My enemy, fills me with dread…

Most people would prefer not to work if they didn’t have to. Working is an ineluctably terrible activity, an imposition on your interests, your autonomy, and the chance to derive maximum enjoyment from life by doing what you like. But as a mover, this dreadful necessity didn’t even follow a set schedule.

It appeared that our schedules were made one day at a time, as we only knew if we’d be working the next day when we called the company hotline after 6pm the night before. The manager recorded a list of the people needed – if you were on it, you worked, if you weren’t, you didn’t. I already couldn’t make plans for the evening – you worked until the move was done, no matter long it took – but I also couldn’t ever make plans for the following day or weekend because nobody knew when they’d be needed. Calling the hotline inspired an emotional conflict because I needed the hours but hated the job so much I hoped I wouldn’t be called in. It was like the dubious surprise of a snow day you have to pay the school $75 to enjoy.

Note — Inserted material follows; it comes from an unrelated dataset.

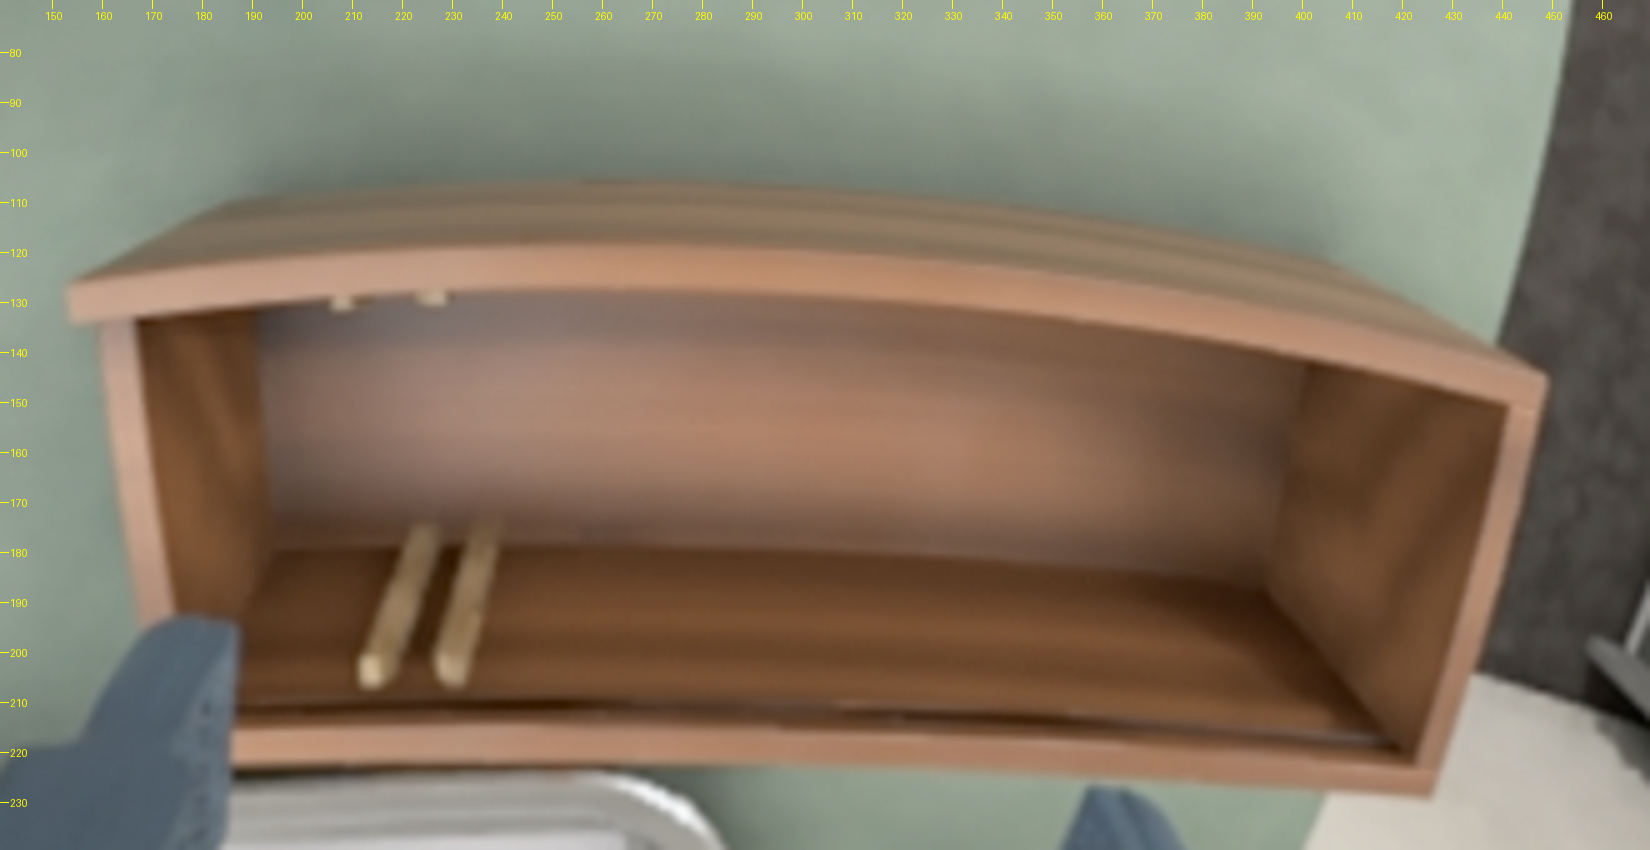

Most veteran movers had earned priority scheduling and worked every day. The new, temporary, or bad workers were rotated in and out as needed. I generally worked four to six days a week, which amounted to anywhere from twenty-five to fifty hours. I made something like $7.50/hr. plus tips, which were obviously not guaranteed. Weekly tips were usually at least twenty-five dollars and sometimes a free lunch or two. My single largest tip was $100 (very well deserved, as you’ll find out) but another time the homeowner tipped the crew leader forty bucks and gave me and the other guy a few rumpled singles.

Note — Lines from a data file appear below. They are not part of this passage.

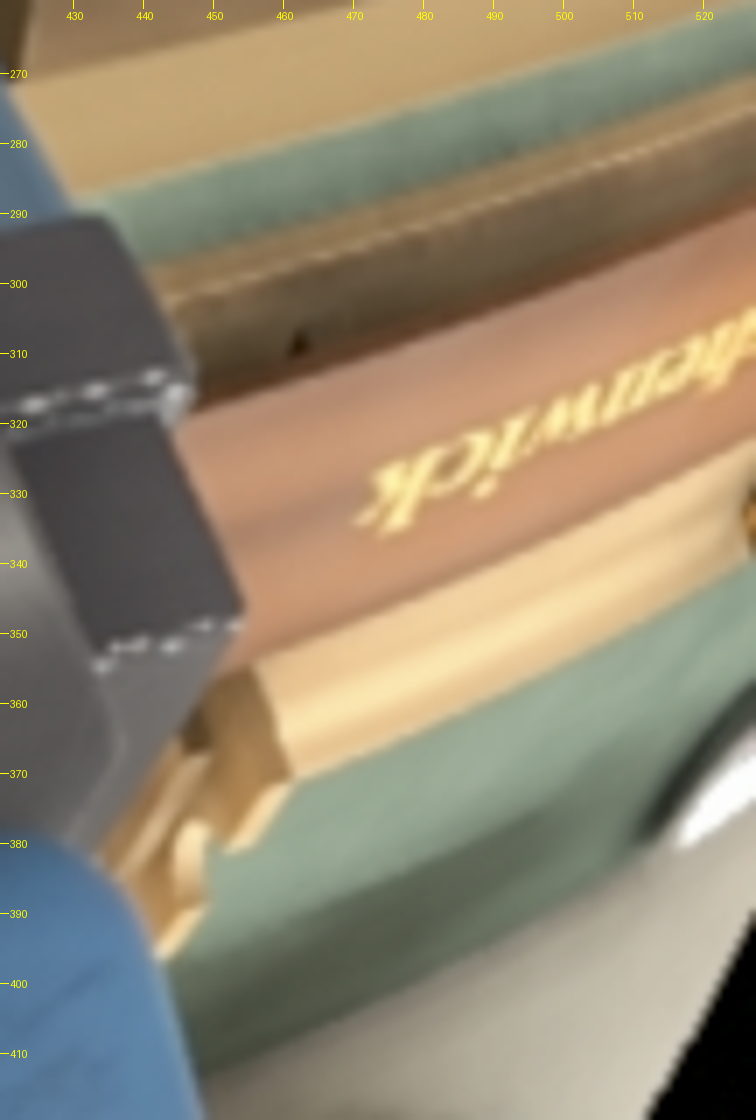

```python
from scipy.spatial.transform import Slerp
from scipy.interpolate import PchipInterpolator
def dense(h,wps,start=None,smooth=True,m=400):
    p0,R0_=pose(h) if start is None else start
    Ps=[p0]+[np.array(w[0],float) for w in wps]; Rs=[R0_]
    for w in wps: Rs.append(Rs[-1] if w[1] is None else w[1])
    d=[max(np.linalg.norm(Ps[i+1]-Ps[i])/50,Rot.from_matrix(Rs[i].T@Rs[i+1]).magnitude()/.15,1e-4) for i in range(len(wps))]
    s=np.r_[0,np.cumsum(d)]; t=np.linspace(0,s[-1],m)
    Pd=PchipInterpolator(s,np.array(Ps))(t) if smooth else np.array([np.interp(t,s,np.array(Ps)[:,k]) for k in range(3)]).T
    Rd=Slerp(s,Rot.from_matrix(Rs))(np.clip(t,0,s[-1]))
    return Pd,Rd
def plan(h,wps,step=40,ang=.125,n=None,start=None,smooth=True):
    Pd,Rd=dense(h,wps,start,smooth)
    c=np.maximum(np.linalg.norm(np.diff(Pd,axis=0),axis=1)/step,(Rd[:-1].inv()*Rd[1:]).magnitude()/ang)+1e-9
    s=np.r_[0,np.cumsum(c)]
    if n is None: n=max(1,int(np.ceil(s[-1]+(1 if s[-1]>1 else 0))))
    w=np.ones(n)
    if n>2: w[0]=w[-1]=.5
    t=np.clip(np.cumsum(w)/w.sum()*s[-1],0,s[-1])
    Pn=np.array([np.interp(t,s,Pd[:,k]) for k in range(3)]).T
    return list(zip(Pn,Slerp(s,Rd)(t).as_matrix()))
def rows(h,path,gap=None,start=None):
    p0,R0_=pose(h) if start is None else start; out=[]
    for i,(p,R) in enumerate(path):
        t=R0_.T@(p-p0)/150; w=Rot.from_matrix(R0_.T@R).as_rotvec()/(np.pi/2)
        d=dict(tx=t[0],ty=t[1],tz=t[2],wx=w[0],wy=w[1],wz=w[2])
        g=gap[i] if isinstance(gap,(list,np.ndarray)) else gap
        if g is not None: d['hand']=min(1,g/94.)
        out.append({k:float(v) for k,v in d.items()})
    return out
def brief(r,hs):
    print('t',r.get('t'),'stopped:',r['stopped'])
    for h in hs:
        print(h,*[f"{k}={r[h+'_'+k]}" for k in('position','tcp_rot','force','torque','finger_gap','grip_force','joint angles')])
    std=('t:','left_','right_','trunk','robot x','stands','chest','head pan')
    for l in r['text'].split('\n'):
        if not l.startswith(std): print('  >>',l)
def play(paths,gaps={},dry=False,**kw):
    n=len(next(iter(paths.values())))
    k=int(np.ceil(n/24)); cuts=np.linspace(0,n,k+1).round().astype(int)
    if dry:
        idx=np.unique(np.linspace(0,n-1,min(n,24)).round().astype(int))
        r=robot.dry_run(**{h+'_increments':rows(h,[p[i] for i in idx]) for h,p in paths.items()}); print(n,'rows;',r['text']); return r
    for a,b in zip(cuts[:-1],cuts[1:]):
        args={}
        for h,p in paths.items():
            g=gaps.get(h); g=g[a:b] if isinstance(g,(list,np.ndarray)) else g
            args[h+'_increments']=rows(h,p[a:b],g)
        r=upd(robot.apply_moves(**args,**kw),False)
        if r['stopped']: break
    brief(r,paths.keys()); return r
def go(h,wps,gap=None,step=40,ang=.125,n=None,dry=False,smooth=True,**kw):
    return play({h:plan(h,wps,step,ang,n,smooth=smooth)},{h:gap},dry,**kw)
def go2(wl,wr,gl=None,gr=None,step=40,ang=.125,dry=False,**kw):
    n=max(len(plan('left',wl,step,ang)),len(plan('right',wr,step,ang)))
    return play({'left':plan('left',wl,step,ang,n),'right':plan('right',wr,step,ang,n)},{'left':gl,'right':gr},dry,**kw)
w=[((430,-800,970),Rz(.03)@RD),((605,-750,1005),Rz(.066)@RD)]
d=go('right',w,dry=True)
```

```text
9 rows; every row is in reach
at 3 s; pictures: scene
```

You were obligated to buy a set of three work shirts embroidered with your name if it seemed like you were going to be around for the long haul. Three shirts and one pair of shorts cost about $120, an expense taken out of your paycheck a bit at a time. Fortunately you didn’t have to do this right away. The company had an entire room filled with clothes from dudes who didn’t work there anymore. (The turnover rate was tremendous.) I got one with “Jamal” on it, the apparent incongruity of the name and my face something customers never failed to comment on. For a while, they only gave me one shirt. I’m sure this was accidental, but every day my shirt got more stained and stinky until I finally asked to borrow some more. After a few months there was talk of getting my own shirts. An embroidered name seemed like an accomplishment, though I was only going to be there for the summer and didn’t want to invest in a uniform I’d happily never wear again. I didn’t push the issue and continued to wear gigantic shirts with improbable names, and this arrangement was sustained for the duration of my employment.

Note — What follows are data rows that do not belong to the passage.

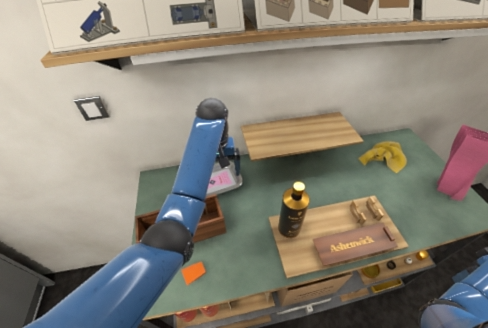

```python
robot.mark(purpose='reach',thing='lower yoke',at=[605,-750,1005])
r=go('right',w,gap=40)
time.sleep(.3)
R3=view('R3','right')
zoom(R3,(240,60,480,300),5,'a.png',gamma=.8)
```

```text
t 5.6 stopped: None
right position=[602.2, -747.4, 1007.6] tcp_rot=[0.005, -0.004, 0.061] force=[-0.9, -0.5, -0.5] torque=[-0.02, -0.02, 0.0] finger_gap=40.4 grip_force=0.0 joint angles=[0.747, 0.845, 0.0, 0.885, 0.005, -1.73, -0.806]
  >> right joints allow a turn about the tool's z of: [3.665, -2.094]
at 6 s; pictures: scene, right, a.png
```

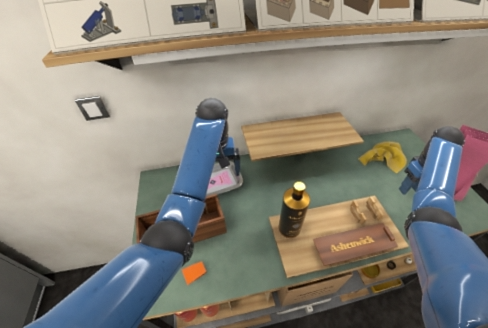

If you appeared to be responsible and had a clean driving record, you’d be groomed to be a driver/crew leader. One day the manager said I wasn’t going on a move but would begin the training to become a driver. Great? I wondered. They grabbed another guy and brought him in too, where he continued to eat the bowl of cereal that he prepared every morning at work. His cereal routine was a perpetual source of derision by guys who couldn’t believe that this dude was so comfortably at home that he had his own bowl in the break room cupboard and gallon of milk in the fridge. We filled out some paperwork and then watched five or six hours of those hilarious training videos that only ever seem to have been made in the early 90s. (Haven’t they made any new videos, for any company or type of work, since then?) We were told the second part of the training would take place later that week and were then sent home. I wasn’t sure they picked the right guy to be a driver because I didn’t command any respect at all, and certainly not that of people who’d be there longer than me but were unable to drive for various legal reasons. Maybe the company realized this. After that one day of watching videos, neither of us heard anything more about it.